PagerDuty began trading on the New York Stock Exchange for the first time this morning and is now trading at more than 60% above their IPO price of $24. That gives the company a market capitalization of more than $2.7 billion. PagerDuty offers a SAAS platform that monitors IT performance. The company had sales of $118 million for its last fiscal year, up close to 50% over the previous year.
The company uses machine learning to inform companies in real-time about technical issues. “Our belief is that machine learning and data should be used in the service of making people better, helping people do their jobs more effectively, and delivering those great brand experiences every time,” says PagerDuty CEO Jennifer Tejada. “PagerDuty is really about making sure that our users understand that this could be a good thing, being woken up in the middle of the night if it’s for the right problem. It’s a way that can help you deliver a much better experience for your customers.”

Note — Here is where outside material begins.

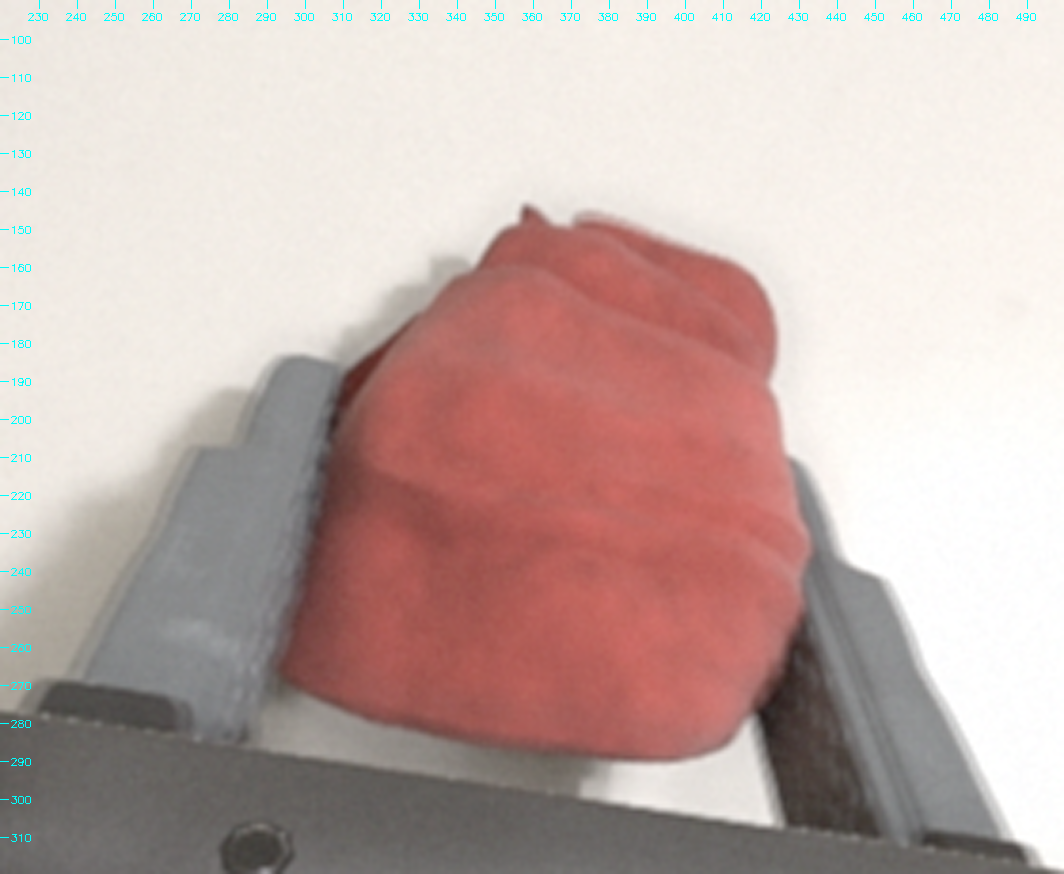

Jennifer Tejada, CEO of PagerDuty, discusses their IPO and how machine learning should be used to deliver great brand experiences in an interview on CNBC:
It’s Gotten Harder for Human’s to Manage the Entire IT Ecosystem
If you think about the world today, it’s an always-on world. We as consumers expect every experience to be perfect. Every time you wake up in the morning, you order your coffee online, you check Slack to communicate with your team, and maybe you take a Lyft into work. Sitting behind all of that is a lot of complexity, many digital and infrastructure based platforms, that don’t always work together the way you’d expect them to. As that complexity has proliferated over the years and because developers can deploy what they like and can use the tools that they want it’s gotten harder for human beings to really manage the entire ecosystem even as your demands increase.
You want it perfect, you want it right now and you want it the way you’d like it to be. PagerDuty is the platform that brings the right problem to the right person at the right time. We use machine learning, sitting on ten years of data, data on humans behavior and data on all these signals there that are happening through the system, and it really helps the developers that sit behind these great experiences to deliver the right experience all the time.
Machine Learning Should Be Used to Deliver Great Brand Experiences
Going public is the right time for us right now because there’s an opportunity for us to deliver the power of our platform to users all over the world. We are a small company and we weren’t as well-known as we could be and this is a great opportunity to extend our brand and help developers and employees across teams and IT security and customer support to deliver better experiences for their end customers all the time.
At PagerDuty we take customer trust and user trust very seriously. We publish our data policy and we will not use data in a way other than what we describe online. We care deeply about the relationship between our users in our platform. Our belief is that machine learning and data should be used in the service of making people better, helping people do their jobs more effectively, and delivering those great brand experiences every time. PagerDuty is really about making sure that our users understand that this could be a good thing, being woken up in the middle of the night if it’s for the right problem. It’s a way that can help you deliver a much better experience for your customers.